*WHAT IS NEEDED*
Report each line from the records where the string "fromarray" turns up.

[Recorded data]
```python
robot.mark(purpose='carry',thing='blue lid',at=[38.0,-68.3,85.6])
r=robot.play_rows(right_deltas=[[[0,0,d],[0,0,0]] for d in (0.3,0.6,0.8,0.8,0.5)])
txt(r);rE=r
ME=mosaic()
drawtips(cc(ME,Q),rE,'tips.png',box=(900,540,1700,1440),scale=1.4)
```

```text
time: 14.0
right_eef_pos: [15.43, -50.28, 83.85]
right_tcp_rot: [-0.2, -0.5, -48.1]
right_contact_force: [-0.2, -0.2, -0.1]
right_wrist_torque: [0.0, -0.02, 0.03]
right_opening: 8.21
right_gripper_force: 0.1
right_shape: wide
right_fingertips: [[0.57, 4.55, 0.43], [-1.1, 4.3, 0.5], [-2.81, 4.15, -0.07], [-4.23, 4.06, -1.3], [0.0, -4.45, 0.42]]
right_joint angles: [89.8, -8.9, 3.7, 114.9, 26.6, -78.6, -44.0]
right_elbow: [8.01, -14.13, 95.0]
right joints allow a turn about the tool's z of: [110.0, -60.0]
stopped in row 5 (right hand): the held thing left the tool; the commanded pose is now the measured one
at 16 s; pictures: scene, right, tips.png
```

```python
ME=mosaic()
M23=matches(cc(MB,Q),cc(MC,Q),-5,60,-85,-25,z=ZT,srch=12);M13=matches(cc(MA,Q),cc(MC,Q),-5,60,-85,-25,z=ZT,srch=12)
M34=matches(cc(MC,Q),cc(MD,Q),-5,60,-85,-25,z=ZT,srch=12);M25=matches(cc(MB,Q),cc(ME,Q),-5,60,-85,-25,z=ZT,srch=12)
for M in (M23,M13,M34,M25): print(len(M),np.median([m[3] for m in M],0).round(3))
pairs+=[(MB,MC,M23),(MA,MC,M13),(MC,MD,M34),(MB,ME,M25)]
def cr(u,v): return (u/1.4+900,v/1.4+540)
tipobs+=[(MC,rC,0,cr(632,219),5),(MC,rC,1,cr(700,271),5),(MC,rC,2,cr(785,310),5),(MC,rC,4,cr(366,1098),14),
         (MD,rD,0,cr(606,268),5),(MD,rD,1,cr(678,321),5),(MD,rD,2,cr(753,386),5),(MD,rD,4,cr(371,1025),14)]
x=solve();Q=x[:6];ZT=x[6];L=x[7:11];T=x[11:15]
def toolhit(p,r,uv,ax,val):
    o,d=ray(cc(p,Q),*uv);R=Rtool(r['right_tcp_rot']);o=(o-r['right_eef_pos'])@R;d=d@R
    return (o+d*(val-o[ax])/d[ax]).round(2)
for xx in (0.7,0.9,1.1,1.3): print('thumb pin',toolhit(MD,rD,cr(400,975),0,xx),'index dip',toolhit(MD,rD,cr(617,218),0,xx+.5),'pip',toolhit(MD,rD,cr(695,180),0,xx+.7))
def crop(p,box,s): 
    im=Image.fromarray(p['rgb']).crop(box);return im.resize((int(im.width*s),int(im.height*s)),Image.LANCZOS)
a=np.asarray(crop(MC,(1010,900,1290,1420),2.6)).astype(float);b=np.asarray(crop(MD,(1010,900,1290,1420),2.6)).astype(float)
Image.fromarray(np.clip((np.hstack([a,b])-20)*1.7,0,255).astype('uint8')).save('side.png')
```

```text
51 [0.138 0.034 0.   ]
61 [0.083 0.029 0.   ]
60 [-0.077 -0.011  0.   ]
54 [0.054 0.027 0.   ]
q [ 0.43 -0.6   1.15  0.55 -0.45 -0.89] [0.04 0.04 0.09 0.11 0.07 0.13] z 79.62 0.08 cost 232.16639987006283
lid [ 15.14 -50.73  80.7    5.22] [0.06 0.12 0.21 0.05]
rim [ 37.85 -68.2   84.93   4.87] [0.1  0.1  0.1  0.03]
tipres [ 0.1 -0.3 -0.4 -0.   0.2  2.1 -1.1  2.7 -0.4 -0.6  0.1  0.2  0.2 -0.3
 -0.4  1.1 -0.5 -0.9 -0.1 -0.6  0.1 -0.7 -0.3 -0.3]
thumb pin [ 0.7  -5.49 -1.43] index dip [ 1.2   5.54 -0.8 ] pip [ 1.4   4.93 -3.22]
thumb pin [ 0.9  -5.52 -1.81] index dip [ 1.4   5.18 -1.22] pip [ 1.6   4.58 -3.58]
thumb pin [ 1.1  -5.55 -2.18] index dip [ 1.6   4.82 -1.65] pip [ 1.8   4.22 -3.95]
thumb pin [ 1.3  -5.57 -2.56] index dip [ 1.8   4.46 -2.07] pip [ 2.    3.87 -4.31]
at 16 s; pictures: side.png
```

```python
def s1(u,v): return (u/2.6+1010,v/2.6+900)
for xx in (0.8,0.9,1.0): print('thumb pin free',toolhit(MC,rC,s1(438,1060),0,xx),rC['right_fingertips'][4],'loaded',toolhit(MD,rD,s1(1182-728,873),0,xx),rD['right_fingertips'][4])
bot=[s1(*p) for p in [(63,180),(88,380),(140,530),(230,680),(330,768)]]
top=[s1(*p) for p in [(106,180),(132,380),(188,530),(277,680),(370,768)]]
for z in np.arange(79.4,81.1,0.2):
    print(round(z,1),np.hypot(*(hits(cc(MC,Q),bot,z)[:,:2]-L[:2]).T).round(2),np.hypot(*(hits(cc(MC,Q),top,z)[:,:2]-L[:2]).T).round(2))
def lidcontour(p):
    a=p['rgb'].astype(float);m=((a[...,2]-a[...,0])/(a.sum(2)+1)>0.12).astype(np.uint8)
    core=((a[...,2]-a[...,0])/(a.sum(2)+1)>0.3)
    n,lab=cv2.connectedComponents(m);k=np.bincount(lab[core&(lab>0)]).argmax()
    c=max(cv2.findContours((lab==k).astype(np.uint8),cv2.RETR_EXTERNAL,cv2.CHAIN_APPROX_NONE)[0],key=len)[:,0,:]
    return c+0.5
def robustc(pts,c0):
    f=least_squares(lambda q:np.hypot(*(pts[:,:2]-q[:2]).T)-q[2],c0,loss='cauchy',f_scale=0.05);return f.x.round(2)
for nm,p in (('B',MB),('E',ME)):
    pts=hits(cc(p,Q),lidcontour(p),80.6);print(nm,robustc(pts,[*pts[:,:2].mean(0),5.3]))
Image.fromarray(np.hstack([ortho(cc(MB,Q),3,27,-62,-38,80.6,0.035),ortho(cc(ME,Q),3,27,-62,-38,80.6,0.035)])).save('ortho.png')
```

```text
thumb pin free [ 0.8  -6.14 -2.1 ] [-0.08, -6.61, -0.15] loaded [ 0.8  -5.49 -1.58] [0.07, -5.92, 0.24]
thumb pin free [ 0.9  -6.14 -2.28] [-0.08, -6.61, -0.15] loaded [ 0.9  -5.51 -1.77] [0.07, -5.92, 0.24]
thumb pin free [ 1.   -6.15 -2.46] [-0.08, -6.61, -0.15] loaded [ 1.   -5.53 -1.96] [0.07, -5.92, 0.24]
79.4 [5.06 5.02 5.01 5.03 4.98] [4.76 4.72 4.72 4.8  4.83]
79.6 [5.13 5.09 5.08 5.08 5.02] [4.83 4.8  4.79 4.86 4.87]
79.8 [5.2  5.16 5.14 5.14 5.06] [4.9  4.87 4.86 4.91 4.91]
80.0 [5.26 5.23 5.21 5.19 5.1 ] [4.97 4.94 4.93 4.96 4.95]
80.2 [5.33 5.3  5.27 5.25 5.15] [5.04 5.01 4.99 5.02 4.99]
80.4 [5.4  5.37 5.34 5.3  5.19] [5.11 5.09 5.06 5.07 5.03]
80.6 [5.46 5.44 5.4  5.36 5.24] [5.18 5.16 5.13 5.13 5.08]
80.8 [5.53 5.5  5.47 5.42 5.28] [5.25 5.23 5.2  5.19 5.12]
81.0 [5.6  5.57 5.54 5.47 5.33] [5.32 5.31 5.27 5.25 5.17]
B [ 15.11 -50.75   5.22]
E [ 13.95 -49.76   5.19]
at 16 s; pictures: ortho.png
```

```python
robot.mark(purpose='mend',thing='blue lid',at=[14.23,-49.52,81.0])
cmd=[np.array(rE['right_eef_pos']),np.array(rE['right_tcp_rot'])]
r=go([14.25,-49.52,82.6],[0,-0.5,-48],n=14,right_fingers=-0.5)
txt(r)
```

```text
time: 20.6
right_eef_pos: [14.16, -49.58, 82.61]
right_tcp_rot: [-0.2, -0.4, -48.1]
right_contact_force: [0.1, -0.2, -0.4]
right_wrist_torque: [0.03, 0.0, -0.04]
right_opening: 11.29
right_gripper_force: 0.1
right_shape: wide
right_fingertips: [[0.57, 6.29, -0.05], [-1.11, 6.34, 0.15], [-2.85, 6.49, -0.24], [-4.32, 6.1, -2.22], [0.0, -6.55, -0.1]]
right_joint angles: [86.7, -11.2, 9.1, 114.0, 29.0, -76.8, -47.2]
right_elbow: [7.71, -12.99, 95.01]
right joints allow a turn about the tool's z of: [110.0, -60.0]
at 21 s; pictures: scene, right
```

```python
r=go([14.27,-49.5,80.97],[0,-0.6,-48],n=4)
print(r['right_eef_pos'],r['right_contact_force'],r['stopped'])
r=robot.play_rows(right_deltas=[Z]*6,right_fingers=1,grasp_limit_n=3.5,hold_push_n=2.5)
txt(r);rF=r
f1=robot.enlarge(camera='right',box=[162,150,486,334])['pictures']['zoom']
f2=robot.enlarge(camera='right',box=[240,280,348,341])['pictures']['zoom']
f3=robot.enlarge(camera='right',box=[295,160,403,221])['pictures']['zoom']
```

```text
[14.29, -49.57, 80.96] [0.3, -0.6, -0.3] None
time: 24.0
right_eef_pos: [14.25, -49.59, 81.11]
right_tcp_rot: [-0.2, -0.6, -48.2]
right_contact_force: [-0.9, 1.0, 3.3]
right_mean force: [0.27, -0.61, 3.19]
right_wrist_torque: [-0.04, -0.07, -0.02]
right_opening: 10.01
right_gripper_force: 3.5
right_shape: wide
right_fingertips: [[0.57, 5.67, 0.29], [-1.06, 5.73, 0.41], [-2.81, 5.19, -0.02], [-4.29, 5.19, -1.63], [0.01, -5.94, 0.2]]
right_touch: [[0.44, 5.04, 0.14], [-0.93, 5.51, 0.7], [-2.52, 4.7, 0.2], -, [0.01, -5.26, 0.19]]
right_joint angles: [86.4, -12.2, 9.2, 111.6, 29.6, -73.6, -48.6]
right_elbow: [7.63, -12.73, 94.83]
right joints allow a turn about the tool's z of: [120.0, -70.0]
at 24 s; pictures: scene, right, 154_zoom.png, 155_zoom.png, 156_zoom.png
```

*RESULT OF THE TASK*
    im=Image.fromarray(p['rgb']).crop(box);return im.resize((int(im.width*s),int(im.height*s)),Image.LANCZOS)
Image.fromarray(np.clip((np.hstack([a,b])-20)*1.7,0,255).astype('uint8')).save('side.png')
Image.fromarray(np.hstack([ortho(cc(MB,Q),3,27,-62,-38,80.6,0.035),ortho(cc(ME,Q),3,27,-62,-38,80.6,0.035)])).save('ortho.png')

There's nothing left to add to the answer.